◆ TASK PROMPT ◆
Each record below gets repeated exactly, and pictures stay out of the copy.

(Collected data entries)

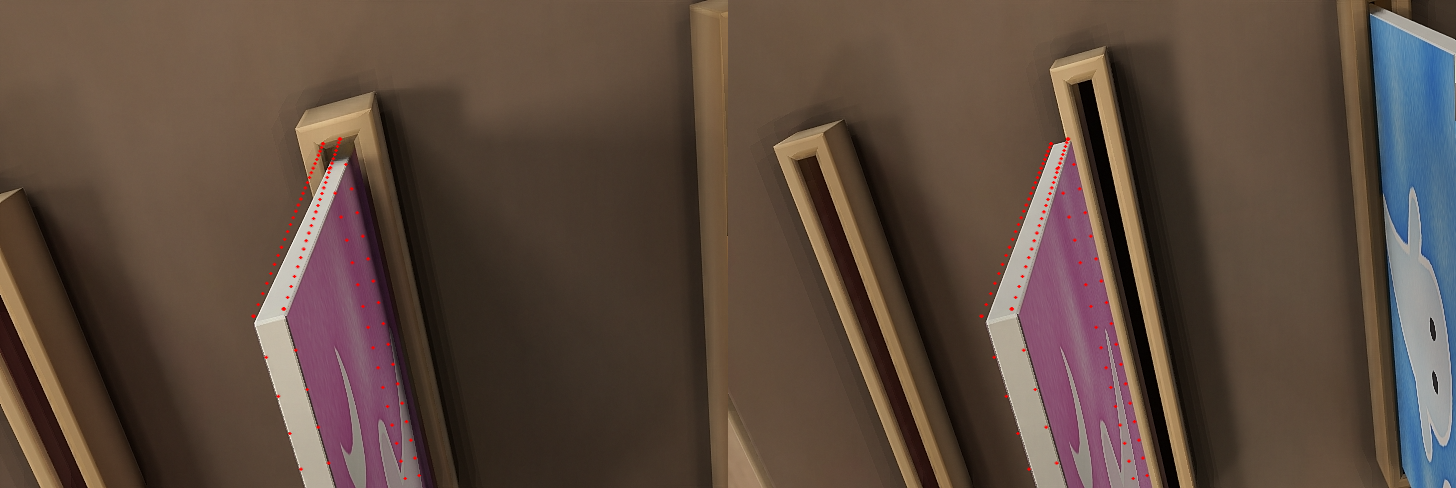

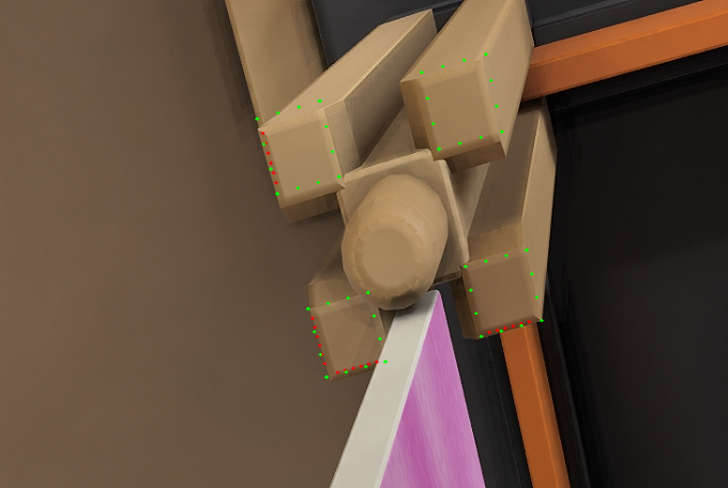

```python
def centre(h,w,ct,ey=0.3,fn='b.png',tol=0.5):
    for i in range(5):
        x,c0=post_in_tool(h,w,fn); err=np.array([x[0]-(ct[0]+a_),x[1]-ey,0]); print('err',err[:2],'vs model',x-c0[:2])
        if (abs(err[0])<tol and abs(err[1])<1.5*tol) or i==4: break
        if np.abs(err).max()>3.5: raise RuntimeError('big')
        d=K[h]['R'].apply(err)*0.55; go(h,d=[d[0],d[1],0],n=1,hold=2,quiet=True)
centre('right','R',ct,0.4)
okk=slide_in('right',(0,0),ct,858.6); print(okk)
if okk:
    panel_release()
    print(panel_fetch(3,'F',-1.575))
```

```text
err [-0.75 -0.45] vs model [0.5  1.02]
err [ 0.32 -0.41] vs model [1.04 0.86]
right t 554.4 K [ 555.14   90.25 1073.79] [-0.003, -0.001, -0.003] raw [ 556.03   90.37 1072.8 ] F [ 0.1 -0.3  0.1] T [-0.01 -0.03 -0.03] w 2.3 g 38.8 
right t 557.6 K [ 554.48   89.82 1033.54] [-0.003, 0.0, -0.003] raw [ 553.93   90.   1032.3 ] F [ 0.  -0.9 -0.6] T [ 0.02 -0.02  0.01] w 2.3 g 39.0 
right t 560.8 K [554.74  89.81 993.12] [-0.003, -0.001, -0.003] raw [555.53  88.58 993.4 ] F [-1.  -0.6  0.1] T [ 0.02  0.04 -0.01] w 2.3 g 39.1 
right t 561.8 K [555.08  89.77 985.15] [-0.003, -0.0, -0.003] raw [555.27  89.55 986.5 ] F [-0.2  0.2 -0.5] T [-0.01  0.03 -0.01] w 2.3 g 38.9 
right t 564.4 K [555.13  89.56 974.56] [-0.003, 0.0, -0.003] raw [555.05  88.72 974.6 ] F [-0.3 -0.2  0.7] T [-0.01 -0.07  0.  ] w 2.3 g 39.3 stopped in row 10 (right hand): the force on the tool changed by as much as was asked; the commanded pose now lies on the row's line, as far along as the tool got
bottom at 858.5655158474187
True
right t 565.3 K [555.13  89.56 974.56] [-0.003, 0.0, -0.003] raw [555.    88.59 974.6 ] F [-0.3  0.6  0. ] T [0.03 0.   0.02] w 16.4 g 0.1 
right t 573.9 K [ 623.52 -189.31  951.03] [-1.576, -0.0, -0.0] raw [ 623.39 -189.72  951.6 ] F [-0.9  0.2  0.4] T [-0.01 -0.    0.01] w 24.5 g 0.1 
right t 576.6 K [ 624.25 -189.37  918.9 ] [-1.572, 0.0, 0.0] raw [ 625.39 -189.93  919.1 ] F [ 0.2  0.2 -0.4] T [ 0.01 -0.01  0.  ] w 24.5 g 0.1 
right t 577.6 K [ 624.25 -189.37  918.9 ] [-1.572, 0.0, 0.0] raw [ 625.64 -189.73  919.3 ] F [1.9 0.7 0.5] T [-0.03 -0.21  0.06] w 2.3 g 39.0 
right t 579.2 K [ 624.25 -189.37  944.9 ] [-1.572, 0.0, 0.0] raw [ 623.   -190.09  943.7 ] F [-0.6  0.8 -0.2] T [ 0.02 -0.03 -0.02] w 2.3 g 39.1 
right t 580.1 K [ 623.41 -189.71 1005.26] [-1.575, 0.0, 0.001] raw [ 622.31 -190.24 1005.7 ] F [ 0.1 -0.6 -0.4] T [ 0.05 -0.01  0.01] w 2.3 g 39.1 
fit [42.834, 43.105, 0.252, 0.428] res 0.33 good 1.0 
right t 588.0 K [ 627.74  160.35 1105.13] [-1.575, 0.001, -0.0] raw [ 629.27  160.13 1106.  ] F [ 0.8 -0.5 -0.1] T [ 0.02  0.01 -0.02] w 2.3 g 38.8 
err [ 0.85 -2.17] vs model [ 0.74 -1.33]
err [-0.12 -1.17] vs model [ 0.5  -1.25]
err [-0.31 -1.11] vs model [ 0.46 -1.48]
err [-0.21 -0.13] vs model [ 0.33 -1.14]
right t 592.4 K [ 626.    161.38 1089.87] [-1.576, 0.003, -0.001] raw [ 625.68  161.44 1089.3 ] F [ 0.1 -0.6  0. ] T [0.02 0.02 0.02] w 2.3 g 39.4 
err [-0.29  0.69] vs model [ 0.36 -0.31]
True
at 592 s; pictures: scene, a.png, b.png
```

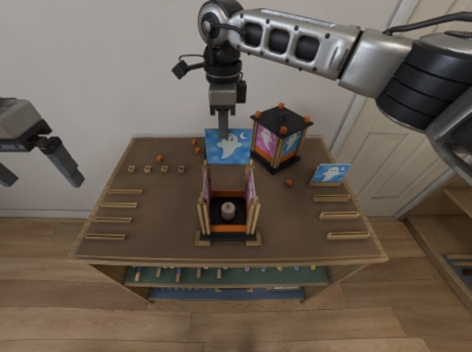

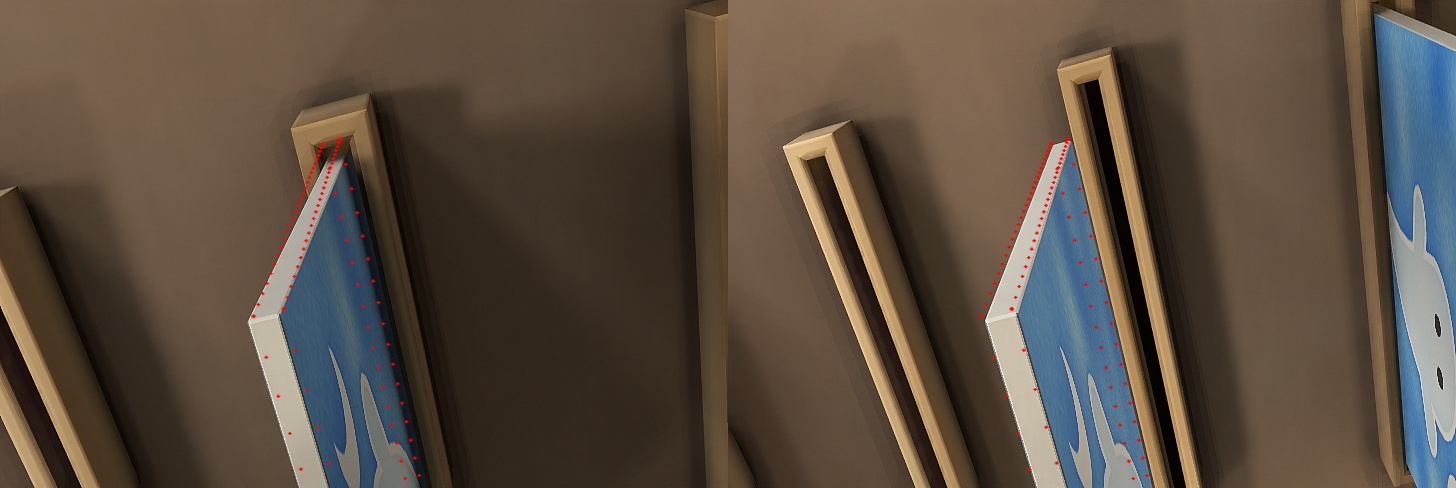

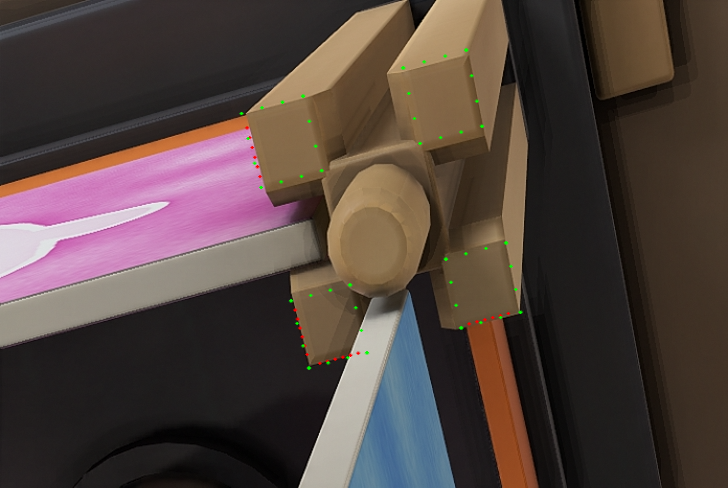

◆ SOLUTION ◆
```python
def centre(h,w,ct,ey=0.3,fn='b.png',tol=0.5):
    for i in range(5):
        x,c0=post_in_tool(h,w,fn); err=np.array([x[0]-(ct[0]+a_),x[1]-ey,0]); print('err',err[:2],'vs model',x-c0[:2])
        if (abs(err[0])<tol and abs(err[1])<1.5*tol) or i==4: break
        if np.abs(err).max()>3.5: raise RuntimeError('big')
        d=K[h]['R'].apply(err)*0.55; go(h,d=[d[0],d[1],0],n=1,hold=2,quiet=True)
centre('right','R',ct,0.4)
okk=slide_in('right',(0,0),ct,858.6); print(okk)
if okk:
    panel_release()
    print(panel_fetch(3,'F',-1.575))
```

```text
err [-0.75 -0.45] vs model [0.5  1.02]
err [ 0.32 -0.41] vs model [1.04 0.86]
right t 554.4 K [ 555.14   90.25 1073.79] [-0.003, -0.001, -0.003] raw [ 556.03   90.37 1072.8 ] F [ 0.1 -0.3  0.1] T [-0.01 -0.03 -0.03] w 2.3 g 38.8 
right t 557.6 K [ 554.48   89.82 1033.54] [-0.003, 0.0, -0.003] raw [ 553.93   90.   1032.3 ] F [ 0.  -0.9 -0.6] T [ 0.02 -0.02  0.01] w 2.3 g 39.0 
right t 560.8 K [554.74  89.81 993.12] [-0.003, -0.001, -0.003] raw [555.53  88.58 993.4 ] F [-1.  -0.6  0.1] T [ 0.02  0.04 -0.01] w 2.3 g 39.1 
right t 561.8 K [555.08  89.77 985.15] [-0.003, -0.0, -0.003] raw [555.27  89.55 986.5 ] F [-0.2  0.2 -0.5] T [-0.01  0.03 -0.01] w 2.3 g 38.9 
right t 564.4 K [555.13  89.56 974.56] [-0.003, 0.0, -0.003] raw [555.05  88.72 974.6 ] F [-0.3 -0.2  0.7] T [-0.01 -0.07  0.  ] w 2.3 g 39.3 stopped in row 10 (right hand): the force on the tool changed by as much as was asked; the commanded pose now lies on the row's line, as far along as the tool got
bottom at 858.5655158474187
True
right t 565.3 K [555.13  89.56 974.56] [-0.003, 0.0, -0.003] raw [555.    88.59 974.6 ] F [-0.3  0.6  0. ] T [0.03 0.   0.02] w 16.4 g 0.1 
right t 573.9 K [ 623.52 -189.31  951.03] [-1.576, -0.0, -0.0] raw [ 623.39 -189.72  951.6 ] F [-0.9  0.2  0.4] T [-0.01 -0.    0.01] w 24.5 g 0.1 
right t 576.6 K [ 624.25 -189.37  918.9 ] [-1.572, 0.0, 0.0] raw [ 625.39 -189.93  919.1 ] F [ 0.2  0.2 -0.4] T [ 0.01 -0.01  0.  ] w 24.5 g 0.1 
right t 577.6 K [ 624.25 -189.37  918.9 ] [-1.572, 0.0, 0.0] raw [ 625.64 -189.73  919.3 ] F [1.9 0.7 0.5] T [-0.03 -0.21  0.06] w 2.3 g 39.0 
right t 579.2 K [ 624.25 -189.37  944.9 ] [-1.572, 0.0, 0.0] raw [ 623.   -190.09  943.7 ] F [-0.6  0.8 -0.2] T [ 0.02 -0.03 -0.02] w 2.3 g 39.1 
right t 580.1 K [ 623.41 -189.71 1005.26] [-1.575, 0.0, 0.001] raw [ 622.31 -190.24 1005.7 ] F [ 0.1 -0.6 -0.4] T [ 0.05 -0.01  0.01] w 2.3 g 39.1 
fit [42.834, 43.105, 0.252, 0.428] res 0.33 good 1.0 
right t 588.0 K [ 627.74  160.35 1105.13] [-1.575, 0.001, -0.0] raw [ 629.27  160.13 1106.  ] F [ 0.8 -0.5 -0.1] T [ 0.02  0.01 -0.02] w 2.3 g 38.8 
err [ 0.85 -2.17] vs model [ 0.74 -1.33]
err [-0.12 -1.17] vs model [ 0.5  -1.25]
err [-0.31 -1.11] vs model [ 0.46 -1.48]
err [-0.21 -0.13] vs model [ 0.33 -1.14]
right t 592.4 K [ 626.    161.38 1089.87] [-1.576, 0.003, -0.001] raw [ 625.68  161.44 1089.3 ] F [ 0.1 -0.6  0. ] T [0.02 0.02 0.02] w 2.3 g 39.4 
err [-0.29  0.69] vs model [ 0.36 -0.31]
True
at 592 s; pictures: scene, a.png, b.png
```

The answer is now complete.